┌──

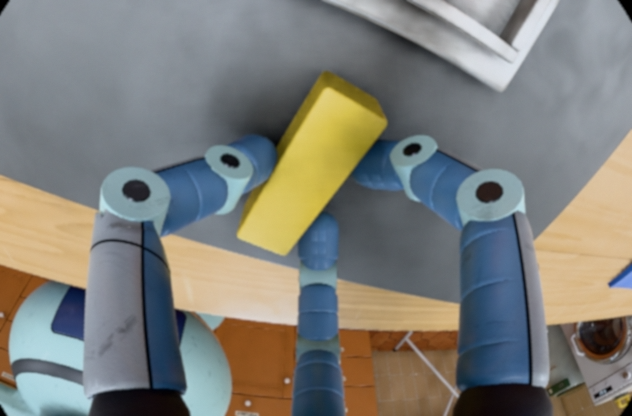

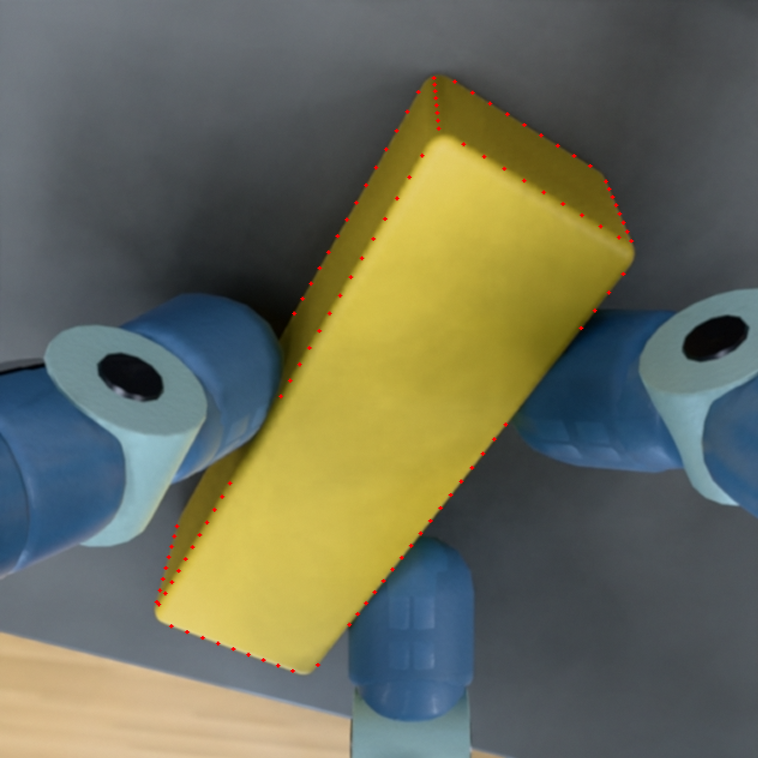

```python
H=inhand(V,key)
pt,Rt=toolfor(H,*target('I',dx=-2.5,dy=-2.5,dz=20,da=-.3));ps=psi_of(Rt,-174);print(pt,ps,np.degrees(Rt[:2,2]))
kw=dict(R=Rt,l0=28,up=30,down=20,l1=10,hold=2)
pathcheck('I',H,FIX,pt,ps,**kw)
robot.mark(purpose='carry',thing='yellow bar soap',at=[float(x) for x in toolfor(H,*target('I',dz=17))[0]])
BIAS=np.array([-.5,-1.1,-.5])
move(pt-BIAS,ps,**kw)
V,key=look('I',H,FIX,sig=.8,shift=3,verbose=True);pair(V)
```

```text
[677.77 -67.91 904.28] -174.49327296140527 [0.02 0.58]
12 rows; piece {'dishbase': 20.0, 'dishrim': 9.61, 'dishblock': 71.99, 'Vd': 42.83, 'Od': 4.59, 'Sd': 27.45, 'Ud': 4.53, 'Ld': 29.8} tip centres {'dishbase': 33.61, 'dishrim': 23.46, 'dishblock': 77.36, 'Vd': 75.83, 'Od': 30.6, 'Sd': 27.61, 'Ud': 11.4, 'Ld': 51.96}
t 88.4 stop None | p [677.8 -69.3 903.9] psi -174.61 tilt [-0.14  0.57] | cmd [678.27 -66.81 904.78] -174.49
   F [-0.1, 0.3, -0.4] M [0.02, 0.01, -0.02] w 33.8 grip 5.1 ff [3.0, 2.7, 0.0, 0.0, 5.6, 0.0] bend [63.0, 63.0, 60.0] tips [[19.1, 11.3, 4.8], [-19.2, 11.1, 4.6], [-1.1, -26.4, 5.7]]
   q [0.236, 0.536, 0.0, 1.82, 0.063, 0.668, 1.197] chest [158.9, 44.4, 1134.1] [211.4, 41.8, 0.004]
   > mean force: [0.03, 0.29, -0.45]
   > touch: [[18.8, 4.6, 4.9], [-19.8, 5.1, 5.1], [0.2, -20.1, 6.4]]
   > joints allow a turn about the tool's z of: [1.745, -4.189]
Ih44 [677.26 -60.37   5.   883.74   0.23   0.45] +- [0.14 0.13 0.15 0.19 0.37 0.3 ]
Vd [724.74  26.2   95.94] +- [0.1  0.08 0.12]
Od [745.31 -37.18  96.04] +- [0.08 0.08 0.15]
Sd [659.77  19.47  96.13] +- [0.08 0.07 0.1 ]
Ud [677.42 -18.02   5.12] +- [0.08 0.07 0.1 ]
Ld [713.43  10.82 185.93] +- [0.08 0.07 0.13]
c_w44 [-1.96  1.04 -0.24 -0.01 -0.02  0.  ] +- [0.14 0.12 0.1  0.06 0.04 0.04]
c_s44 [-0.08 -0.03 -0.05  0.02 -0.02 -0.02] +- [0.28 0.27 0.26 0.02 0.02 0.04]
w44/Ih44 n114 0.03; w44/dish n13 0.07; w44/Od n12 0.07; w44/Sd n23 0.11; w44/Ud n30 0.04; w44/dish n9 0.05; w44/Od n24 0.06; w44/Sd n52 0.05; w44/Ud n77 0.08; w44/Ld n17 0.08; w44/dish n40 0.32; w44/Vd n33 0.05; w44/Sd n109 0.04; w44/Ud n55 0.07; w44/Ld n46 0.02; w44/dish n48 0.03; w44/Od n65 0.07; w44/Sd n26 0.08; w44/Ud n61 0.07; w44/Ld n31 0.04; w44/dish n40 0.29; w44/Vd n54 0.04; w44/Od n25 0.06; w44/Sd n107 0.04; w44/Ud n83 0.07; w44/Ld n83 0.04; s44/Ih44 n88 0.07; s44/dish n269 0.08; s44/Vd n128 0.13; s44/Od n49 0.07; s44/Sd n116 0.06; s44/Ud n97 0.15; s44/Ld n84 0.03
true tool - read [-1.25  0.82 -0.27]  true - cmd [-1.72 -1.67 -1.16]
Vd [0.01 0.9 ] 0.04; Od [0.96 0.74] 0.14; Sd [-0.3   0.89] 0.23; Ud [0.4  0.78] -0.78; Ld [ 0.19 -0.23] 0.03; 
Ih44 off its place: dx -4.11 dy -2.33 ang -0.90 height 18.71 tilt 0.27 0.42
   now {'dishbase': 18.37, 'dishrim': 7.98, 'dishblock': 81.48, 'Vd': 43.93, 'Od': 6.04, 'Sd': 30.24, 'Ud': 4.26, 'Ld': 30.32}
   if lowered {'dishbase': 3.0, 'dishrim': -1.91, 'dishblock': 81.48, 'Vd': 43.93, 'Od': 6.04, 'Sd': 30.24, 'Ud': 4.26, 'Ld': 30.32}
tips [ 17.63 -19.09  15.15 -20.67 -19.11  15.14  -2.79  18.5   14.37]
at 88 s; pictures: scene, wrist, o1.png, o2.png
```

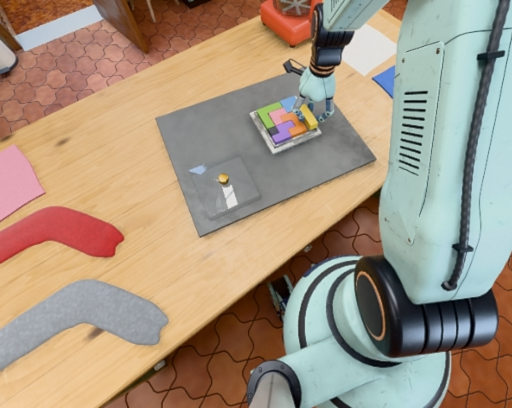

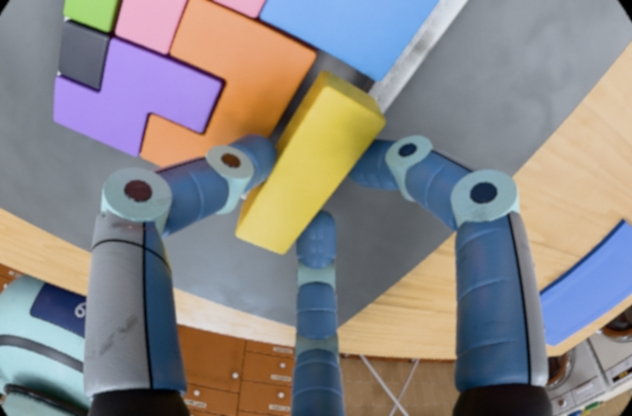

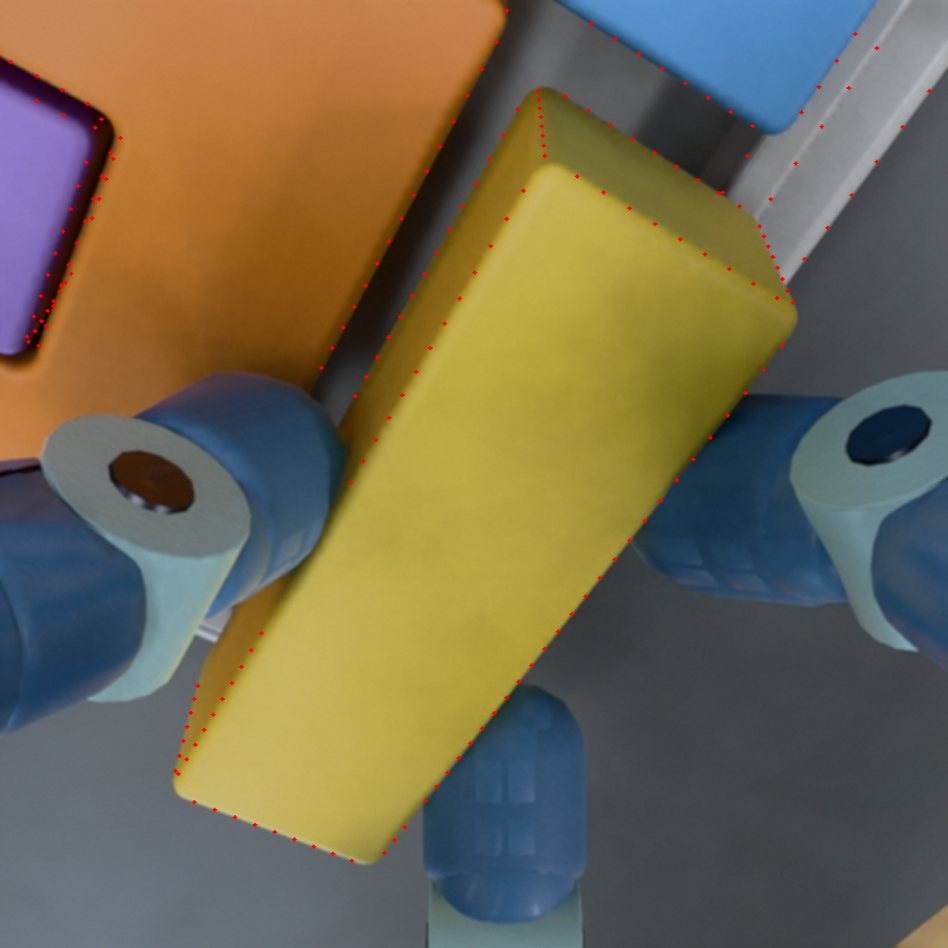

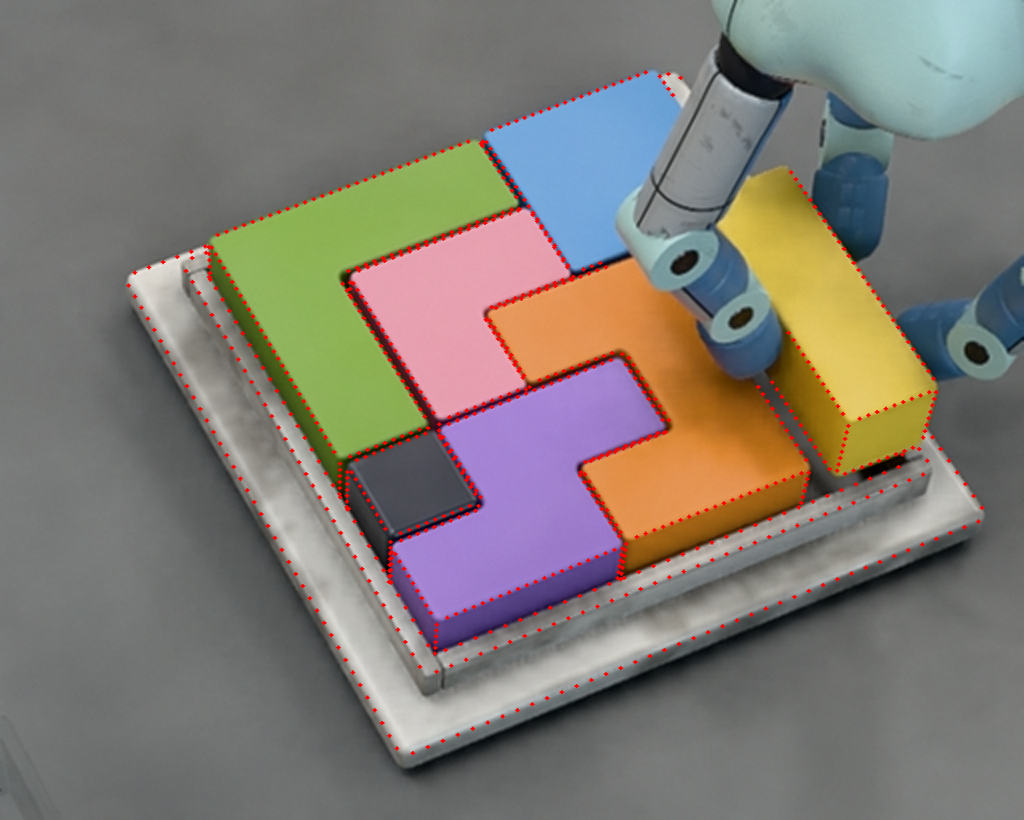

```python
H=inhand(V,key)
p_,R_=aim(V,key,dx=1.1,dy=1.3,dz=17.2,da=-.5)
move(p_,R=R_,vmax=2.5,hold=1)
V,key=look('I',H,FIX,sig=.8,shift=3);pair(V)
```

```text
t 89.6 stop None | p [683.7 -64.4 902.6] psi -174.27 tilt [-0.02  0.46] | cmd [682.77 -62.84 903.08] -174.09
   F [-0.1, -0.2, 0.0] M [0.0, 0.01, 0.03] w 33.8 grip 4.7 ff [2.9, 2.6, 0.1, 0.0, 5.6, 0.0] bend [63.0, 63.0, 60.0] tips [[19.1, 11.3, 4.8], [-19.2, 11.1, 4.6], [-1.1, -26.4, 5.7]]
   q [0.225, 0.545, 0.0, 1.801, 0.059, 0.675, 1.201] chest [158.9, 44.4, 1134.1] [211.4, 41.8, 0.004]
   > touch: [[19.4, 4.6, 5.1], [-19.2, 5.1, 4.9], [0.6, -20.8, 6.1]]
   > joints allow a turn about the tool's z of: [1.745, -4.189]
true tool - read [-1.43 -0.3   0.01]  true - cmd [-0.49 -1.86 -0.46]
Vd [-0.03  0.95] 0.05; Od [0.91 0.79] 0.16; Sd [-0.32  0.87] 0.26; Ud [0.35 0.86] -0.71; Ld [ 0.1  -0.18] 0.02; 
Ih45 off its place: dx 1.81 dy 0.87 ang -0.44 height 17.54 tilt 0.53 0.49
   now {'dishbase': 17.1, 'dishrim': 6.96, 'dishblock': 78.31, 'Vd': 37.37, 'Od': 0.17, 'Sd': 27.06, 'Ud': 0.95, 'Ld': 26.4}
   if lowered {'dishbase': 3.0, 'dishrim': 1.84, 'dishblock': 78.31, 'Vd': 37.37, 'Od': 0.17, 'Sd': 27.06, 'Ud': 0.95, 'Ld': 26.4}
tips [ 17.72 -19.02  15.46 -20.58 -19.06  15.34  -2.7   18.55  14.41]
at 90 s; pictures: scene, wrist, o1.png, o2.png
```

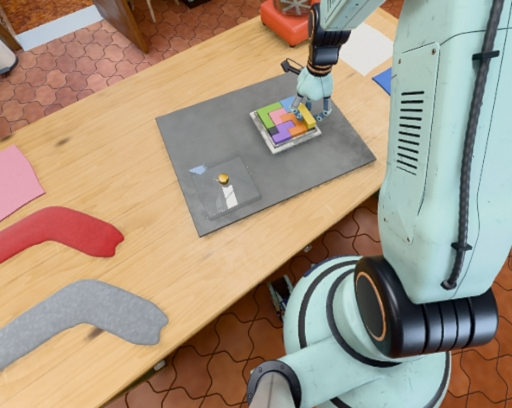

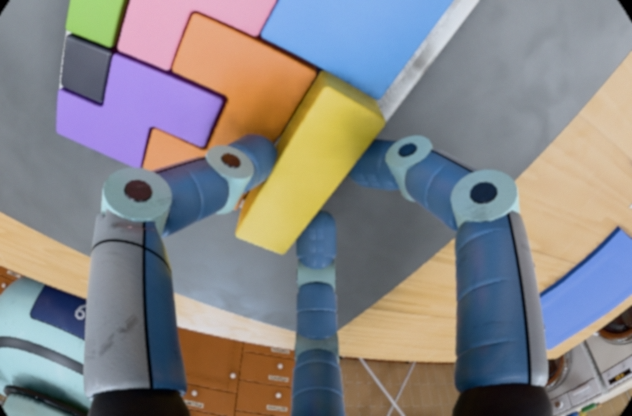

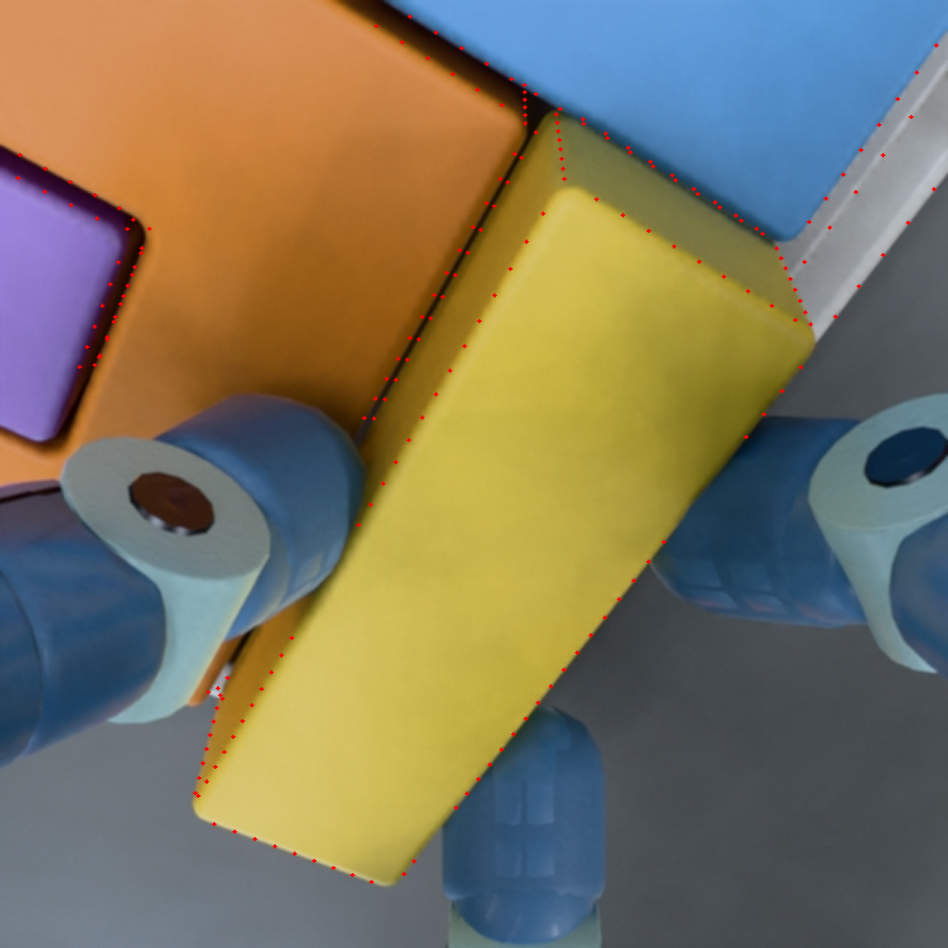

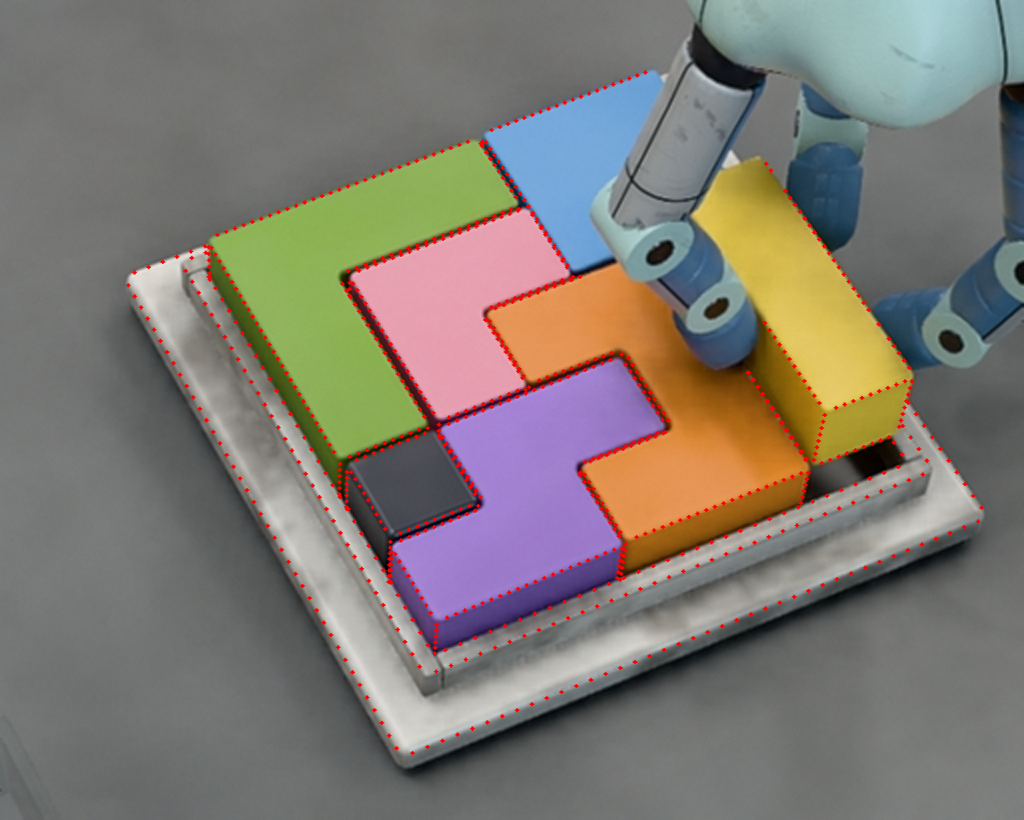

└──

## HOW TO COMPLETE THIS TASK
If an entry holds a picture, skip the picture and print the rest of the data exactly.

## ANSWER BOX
```python
H=inhand(V,key)
pt,Rt=toolfor(H,*target('I',dx=-2.5,dy=-2.5,dz=20,da=-.3));ps=psi_of(Rt,-174);print(pt,ps,np.degrees(Rt[:2,2]))
kw=dict(R=Rt,l0=28,up=30,down=20,l1=10,hold=2)
pathcheck('I',H,FIX,pt,ps,**kw)
robot.mark(purpose='carry',thing='yellow bar soap',at=[float(x) for x in toolfor(H,*target('I',dz=17))[0]])
BIAS=np.array([-.5,-1.1,-.5])
move(pt-BIAS,ps,**kw)
V,key=look('I',H,FIX,sig=.8,shift=3,verbose=True);pair(V)
```

```text
[677.77 -67.91 904.28] -174.49327296140527 [0.02 0.58]
12 rows; piece {'dishbase': 20.0, 'dishrim': 9.61, 'dishblock': 71.99, 'Vd': 42.83, 'Od': 4.59, 'Sd': 27.45, 'Ud': 4.53, 'Ld': 29.8} tip centres {'dishbase': 33.61, 'dishrim': 23.46, 'dishblock': 77.36, 'Vd': 75.83, 'Od': 30.6, 'Sd': 27.61, 'Ud': 11.4, 'Ld': 51.96}
t 88.4 stop None | p [677.8 -69.3 903.9] psi -174.61 tilt [-0.14  0.57] | cmd [678.27 -66.81 904.78] -174.49
   F [-0.1, 0.3, -0.4] M [0.02, 0.01, -0.02] w 33.8 grip 5.1 ff [3.0, 2.7, 0.0, 0.0, 5.6, 0.0] bend [63.0, 63.0, 60.0] tips [[19.1, 11.3, 4.8], [-19.2, 11.1, 4.6], [-1.1, -26.4, 5.7]]
   q [0.236, 0.536, 0.0, 1.82, 0.063, 0.668, 1.197] chest [158.9, 44.4, 1134.1] [211.4, 41.8, 0.004]
   > mean force: [0.03, 0.29, -0.45]
   > touch: [[18.8, 4.6, 4.9], [-19.8, 5.1, 5.1], [0.2, -20.1, 6.4]]
   > joints allow a turn about the tool's z of: [1.745, -4.189]
Ih44 [677.26 -60.37   5.   883.74   0.23   0.45] +- [0.14 0.13 0.15 0.19 0.37 0.3 ]
Vd [724.74  26.2   95.94] +- [0.1  0.08 0.12]
Od [745.31 -37.18  96.04] +- [0.08 0.08 0.15]
Sd [659.77  19.47  96.13] +- [0.08 0.07 0.1 ]
Ud [677.42 -18.02   5.12] +- [0.08 0.07 0.1 ]
Ld [713.43  10.82 185.93] +- [0.08 0.07 0.13]
c_w44 [-1.96  1.04 -0.24 -0.01 -0.02  0.  ] +- [0.14 0.12 0.1  0.06 0.04 0.04]
c_s44 [-0.08 -0.03 -0.05  0.02 -0.02 -0.02] +- [0.28 0.27 0.26 0.02 0.02 0.04]
w44/Ih44 n114 0.03; w44/dish n13 0.07; w44/Od n12 0.07; w44/Sd n23 0.11; w44/Ud n30 0.04; w44/dish n9 0.05; w44/Od n24 0.06; w44/Sd n52 0.05; w44/Ud n77 0.08; w44/Ld n17 0.08; w44/dish n40 0.32; w44/Vd n33 0.05; w44/Sd n109 0.04; w44/Ud n55 0.07; w44/Ld n46 0.02; w44/dish n48 0.03; w44/Od n65 0.07; w44/Sd n26 0.08; w44/Ud n61 0.07; w44/Ld n31 0.04; w44/dish n40 0.29; w44/Vd n54 0.04; w44/Od n25 0.06; w44/Sd n107 0.04; w44/Ud n83 0.07; w44/Ld n83 0.04; s44/Ih44 n88 0.07; s44/dish n269 0.08; s44/Vd n128 0.13; s44/Od n49 0.07; s44/Sd n116 0.06; s44/Ud n97 0.15; s44/Ld n84 0.03
true tool - read [-1.25  0.82 -0.27]  true - cmd [-1.72 -1.67 -1.16]
Vd [0.01 0.9 ] 0.04; Od [0.96 0.74] 0.14; Sd [-0.3   0.89] 0.23; Ud [0.4  0.78] -0.78; Ld [ 0.19 -0.23] 0.03; 
Ih44 off its place: dx -4.11 dy -2.33 ang -0.90 height 18.71 tilt 0.27 0.42
   now {'dishbase': 18.37, 'dishrim': 7.98, 'dishblock': 81.48, 'Vd': 43.93, 'Od': 6.04, 'Sd': 30.24, 'Ud': 4.26, 'Ld': 30.32}
   if lowered {'dishbase': 3.0, 'dishrim': -1.91, 'dishblock': 81.48, 'Vd': 43.93, 'Od': 6.04, 'Sd': 30.24, 'Ud': 4.26, 'Ld': 30.32}
tips [ 17.63 -19.09  15.15 -20.67 -19.11  15.14  -2.79  18.5   14.37]
at 88 s; pictures: scene, wrist, o1.png, o2.png
```





```python
H=inhand(V,key)
p_,R_=aim(V,key,dx=1.1,dy=1.3,dz=17.2,da=-.5)
move(p_,R=R_,vmax=2.5,hold=1)
V,key=look('I',H,FIX,sig=.8,shift=3);pair(V)
```

```text
t 89.6 stop None | p [683.7 -64.4 902.6] psi -174.27 tilt [-0.02  0.46] | cmd [682.77 -62.84 903.08] -174.09
   F [-0.1, -0.2, 0.0] M [0.0, 0.01, 0.03] w 33.8 grip 4.7 ff [2.9, 2.6, 0.1, 0.0, 5.6, 0.0] bend [63.0, 63.0, 60.0] tips [[19.1, 11.3, 4.8], [-19.2, 11.1, 4.6], [-1.1, -26.4, 5.7]]
   q [0.225, 0.545, 0.0, 1.801, 0.059, 0.675, 1.201] chest [158.9, 44.4, 1134.1] [211.4, 41.8, 0.004]
   > touch: [[19.4, 4.6, 5.1], [-19.2, 5.1, 4.9], [0.6, -20.8, 6.1]]
   > joints allow a turn about the tool's z of: [1.745, -4.189]
true tool - read [-1.43 -0.3   0.01]  true - cmd [-0.49 -1.86 -0.46]
Vd [-0.03  0.95] 0.05; Od [0.91 0.79] 0.16; Sd [-0.32  0.87] 0.26; Ud [0.35 0.86] -0.71; Ld [ 0.1  -0.18] 0.02; 
Ih45 off its place: dx 1.81 dy 0.87 ang -0.44 height 17.54 tilt 0.53 0.49
   now {'dishbase': 17.1, 'dishrim': 6.96, 'dishblock': 78.31, 'Vd': 37.37, 'Od': 0.17, 'Sd': 27.06, 'Ud': 0.95, 'Ld': 26.4}
   if lowered {'dishbase': 3.0, 'dishrim': 1.84, 'dishblock': 78.31, 'Vd': 37.37, 'Od': 0.17, 'Sd': 27.06, 'Ud': 0.95, 'Ld': 26.4}
tips [ 17.72 -19.02  15.46 -20.58 -19.06  15.34  -2.7   18.55  14.41]
at 90 s; pictures: scene, wrist, o1.png, o2.png
```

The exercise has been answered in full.